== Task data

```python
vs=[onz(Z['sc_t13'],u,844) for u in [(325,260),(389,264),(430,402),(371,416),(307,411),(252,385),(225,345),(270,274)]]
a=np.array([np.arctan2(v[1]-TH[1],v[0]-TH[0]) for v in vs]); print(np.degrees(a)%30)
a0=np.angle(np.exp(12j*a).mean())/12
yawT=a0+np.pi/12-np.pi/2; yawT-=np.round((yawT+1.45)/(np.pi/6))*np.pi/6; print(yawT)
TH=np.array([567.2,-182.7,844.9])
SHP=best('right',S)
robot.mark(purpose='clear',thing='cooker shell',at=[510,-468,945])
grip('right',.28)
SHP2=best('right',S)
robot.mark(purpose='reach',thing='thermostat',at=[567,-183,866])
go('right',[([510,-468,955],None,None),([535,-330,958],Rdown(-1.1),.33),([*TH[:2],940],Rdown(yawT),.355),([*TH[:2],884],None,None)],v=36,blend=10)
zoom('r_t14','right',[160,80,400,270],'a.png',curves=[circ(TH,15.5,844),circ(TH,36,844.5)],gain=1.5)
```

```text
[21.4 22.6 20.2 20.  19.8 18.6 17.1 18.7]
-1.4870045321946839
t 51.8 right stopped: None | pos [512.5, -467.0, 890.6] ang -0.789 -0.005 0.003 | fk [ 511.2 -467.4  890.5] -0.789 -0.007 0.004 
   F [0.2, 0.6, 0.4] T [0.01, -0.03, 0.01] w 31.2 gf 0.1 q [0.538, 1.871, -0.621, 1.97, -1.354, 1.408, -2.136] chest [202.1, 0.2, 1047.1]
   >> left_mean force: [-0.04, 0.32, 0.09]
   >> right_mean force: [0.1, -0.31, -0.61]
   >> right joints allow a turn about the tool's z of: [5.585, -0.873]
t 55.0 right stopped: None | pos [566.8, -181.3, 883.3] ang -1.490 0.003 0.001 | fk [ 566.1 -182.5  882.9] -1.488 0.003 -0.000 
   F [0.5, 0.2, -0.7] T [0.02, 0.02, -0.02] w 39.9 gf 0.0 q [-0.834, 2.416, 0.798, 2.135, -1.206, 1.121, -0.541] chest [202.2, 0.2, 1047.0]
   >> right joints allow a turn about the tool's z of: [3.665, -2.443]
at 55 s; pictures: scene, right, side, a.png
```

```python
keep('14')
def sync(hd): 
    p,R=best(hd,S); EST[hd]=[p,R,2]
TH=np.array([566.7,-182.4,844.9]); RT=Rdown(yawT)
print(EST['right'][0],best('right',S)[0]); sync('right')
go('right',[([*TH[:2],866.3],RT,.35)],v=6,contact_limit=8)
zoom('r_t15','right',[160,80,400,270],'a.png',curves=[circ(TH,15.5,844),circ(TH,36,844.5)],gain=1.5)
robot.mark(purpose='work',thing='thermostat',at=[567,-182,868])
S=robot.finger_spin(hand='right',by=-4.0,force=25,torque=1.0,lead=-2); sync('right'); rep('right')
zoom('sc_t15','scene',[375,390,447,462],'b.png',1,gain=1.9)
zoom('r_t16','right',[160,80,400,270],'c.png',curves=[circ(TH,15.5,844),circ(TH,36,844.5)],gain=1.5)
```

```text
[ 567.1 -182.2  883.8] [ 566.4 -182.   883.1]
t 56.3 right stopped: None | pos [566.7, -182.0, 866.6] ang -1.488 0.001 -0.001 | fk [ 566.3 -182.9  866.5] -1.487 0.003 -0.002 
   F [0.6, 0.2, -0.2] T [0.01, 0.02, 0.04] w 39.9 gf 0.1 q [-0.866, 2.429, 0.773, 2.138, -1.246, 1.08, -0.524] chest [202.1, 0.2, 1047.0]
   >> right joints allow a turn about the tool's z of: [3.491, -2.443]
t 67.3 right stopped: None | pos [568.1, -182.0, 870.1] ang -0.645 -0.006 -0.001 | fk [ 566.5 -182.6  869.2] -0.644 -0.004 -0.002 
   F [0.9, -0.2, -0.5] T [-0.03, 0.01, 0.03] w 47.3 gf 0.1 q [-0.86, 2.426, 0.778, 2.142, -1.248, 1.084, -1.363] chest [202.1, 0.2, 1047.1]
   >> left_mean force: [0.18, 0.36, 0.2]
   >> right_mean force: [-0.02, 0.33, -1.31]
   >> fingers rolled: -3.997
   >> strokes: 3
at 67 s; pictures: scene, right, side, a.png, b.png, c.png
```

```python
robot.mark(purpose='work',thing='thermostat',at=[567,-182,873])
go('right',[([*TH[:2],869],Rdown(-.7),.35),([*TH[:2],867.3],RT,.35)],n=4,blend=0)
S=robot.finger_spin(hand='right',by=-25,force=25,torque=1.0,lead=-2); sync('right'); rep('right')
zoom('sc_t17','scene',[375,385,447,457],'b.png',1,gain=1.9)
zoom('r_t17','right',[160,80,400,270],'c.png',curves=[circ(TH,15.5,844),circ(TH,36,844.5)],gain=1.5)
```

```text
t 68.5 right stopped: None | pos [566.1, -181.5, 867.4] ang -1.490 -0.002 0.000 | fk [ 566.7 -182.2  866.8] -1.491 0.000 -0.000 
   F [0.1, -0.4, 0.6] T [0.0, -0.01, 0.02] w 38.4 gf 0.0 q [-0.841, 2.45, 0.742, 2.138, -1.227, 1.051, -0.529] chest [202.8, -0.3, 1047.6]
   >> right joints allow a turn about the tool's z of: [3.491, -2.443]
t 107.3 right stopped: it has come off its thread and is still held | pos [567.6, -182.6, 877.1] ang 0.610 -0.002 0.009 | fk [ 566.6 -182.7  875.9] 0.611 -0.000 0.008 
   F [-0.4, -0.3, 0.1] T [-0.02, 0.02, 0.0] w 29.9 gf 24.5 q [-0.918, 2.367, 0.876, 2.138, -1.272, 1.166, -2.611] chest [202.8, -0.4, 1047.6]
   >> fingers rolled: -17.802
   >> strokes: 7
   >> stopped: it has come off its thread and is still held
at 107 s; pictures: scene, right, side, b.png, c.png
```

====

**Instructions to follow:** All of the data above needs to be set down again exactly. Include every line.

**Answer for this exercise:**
```python
vs=[onz(Z['sc_t13'],u,844) for u in [(325,260),(389,264),(430,402),(371,416),(307,411),(252,385),(225,345),(270,274)]]
a=np.array([np.arctan2(v[1]-TH[1],v[0]-TH[0]) for v in vs]); print(np.degrees(a)%30)
a0=np.angle(np.exp(12j*a).mean())/12
yawT=a0+np.pi/12-np.pi/2; yawT-=np.round((yawT+1.45)/(np.pi/6))*np.pi/6; print(yawT)
TH=np.array([567.2,-182.7,844.9])
SHP=best('right',S)
robot.mark(purpose='clear',thing='cooker shell',at=[510,-468,945])
grip('right',.28)
SHP2=best('right',S)
robot.mark(purpose='reach',thing='thermostat',at=[567,-183,866])
go('right',[([510,-468,955],None,None),([535,-330,958],Rdown(-1.1),.33),([*TH[:2],940],Rdown(yawT),.355),([*TH[:2],884],None,None)],v=36,blend=10)
zoom('r_t14','right',[160,80,400,270],'a.png',curves=[circ(TH,15.5,844),circ(TH,36,844.5)],gain=1.5)
```

```text
[21.4 22.6 20.2 20.  19.8 18.6 17.1 18.7]
-1.4870045321946839
t 51.8 right stopped: None | pos [512.5, -467.0, 890.6] ang -0.789 -0.005 0.003 | fk [ 511.2 -467.4  890.5] -0.789 -0.007 0.004 
   F [0.2, 0.6, 0.4] T [0.01, -0.03, 0.01] w 31.2 gf 0.1 q [0.538, 1.871, -0.621, 1.97, -1.354, 1.408, -2.136] chest [202.1, 0.2, 1047.1]
   >> left_mean force: [-0.04, 0.32, 0.09]
   >> right_mean force: [0.1, -0.31, -0.61]
   >> right joints allow a turn about the tool's z of: [5.585, -0.873]
t 55.0 right stopped: None | pos [566.8, -181.3, 883.3] ang -1.490 0.003 0.001 | fk [ 566.1 -182.5  882.9] -1.488 0.003 -0.000 
   F [0.5, 0.2, -0.7] T [0.02, 0.02, -0.02] w 39.9 gf 0.0 q [-0.834, 2.416, 0.798, 2.135, -1.206, 1.121, -0.541] chest [202.2, 0.2, 1047.0]
   >> right joints allow a turn about the tool's z of: [3.665, -2.443]
at 55 s; pictures: scene, right, side, a.png
```

```python
keep('14')
def sync(hd): 
    p,R=best(hd,S); EST[hd]=[p,R,2]
TH=np.array([566.7,-182.4,844.9]); RT=Rdown(yawT)
print(EST['right'][0],best('right',S)[0]); sync('right')
go('right',[([*TH[:2],866.3],RT,.35)],v=6,contact_limit=8)
zoom('r_t15','right',[160,80,400,270],'a.png',curves=[circ(TH,15.5,844),circ(TH,36,844.5)],gain=1.5)
robot.mark(purpose='work',thing='thermostat',at=[567,-182,868])
S=robot.finger_spin(hand='right',by=-4.0,force=25,torque=1.0,lead=-2); sync('right'); rep('right')
zoom('sc_t15','scene',[375,390,447,462],'b.png',1,gain=1.9)
zoom('r_t16','right',[160,80,400,270],'c.png',curves=[circ(TH,15.5,844),circ(TH,36,844.5)],gain=1.5)
```

```text
[ 567.1 -182.2  883.8] [ 566.4 -182.   883.1]
t 56.3 right stopped: None | pos [566.7, -182.0, 866.6] ang -1.488 0.001 -0.001 | fk [ 566.3 -182.9  866.5] -1.487 0.003 -0.002 
   F [0.6, 0.2, -0.2] T [0.01, 0.02, 0.04] w 39.9 gf 0.1 q [-0.866, 2.429, 0.773, 2.138, -1.246, 1.08, -0.524] chest [202.1, 0.2, 1047.0]
   >> right joints allow a turn about the tool's z of: [3.491, -2.443]
t 67.3 right stopped: None | pos [568.1, -182.0, 870.1] ang -0.645 -0.006 -0.001 | fk [ 566.5 -182.6  869.2] -0.644 -0.004 -0.002 
   F [0.9, -0.2, -0.5] T [-0.03, 0.01, 0.03] w 47.3 gf 0.1 q [-0.86, 2.426, 0.778, 2.142, -1.248, 1.084, -1.363] chest [202.1, 0.2, 1047.1]
   >> left_mean force: [0.18, 0.36, 0.2]
   >> right_mean force: [-0.02, 0.33, -1.31]
   >> fingers rolled: -3.997
   >> strokes: 3
at 67 s; pictures: scene, right, side, a.png, b.png, c.png
```

```python
robot.mark(purpose='work',thing='thermostat',at=[567,-182,873])
go('right',[([*TH[:2],869],Rdown(-.7),.35),([*TH[:2],867.3],RT,.35)],n=4,blend=0)
S=robot.finger_spin(hand='right',by=-25,force=25,torque=1.0,lead=-2); sync('right'); rep('right')
zoom('sc_t17','scene',[375,385,447,457],'b.png',1,gain=1.9)
zoom('r_t17','right',[160,80,400,270],'c.png',curves=[circ(TH,15.5,844),circ(TH,36,844.5)],gain=1.5)
```

```text
t 68.5 right stopped: None | pos [566.1, -181.5, 867.4] ang -1.490 -0.002 0.000 | fk [ 566.7 -182.2  866.8] -1.491 0.000 -0.000 
   F [0.1, -0.4, 0.6] T [0.0, -0.01, 0.02] w 38.4 gf 0.0 q [-0.841, 2.45, 0.742, 2.138, -1.227, 1.051, -0.529] chest [202.8, -0.3, 1047.6]
   >> right joints allow a turn about the tool's z of: [3.491, -2.443]
t 107.3 right stopped: it has come off its thread and is still held | pos [567.6, -182.6, 877.1] ang 0.610 -0.002 0.009 | fk [ 566.6 -182.7  875.9] 0.611 -0.000 0.008 
   F [-0.4, -0.3, 0.1] T [-0.02, 0.02, 0.0] w 29.9 gf 24.5 q [-0.918, 2.367, 0.876, 2.138, -1.272, 1.166, -2.611] chest [202.8, -0.4, 1047.6]
   >> fingers rolled: -17.802
   >> strokes: 7
   >> stopped: it has come off its thread and is still held
at 107 s; pictures: scene, right, side, b.png, c.png
```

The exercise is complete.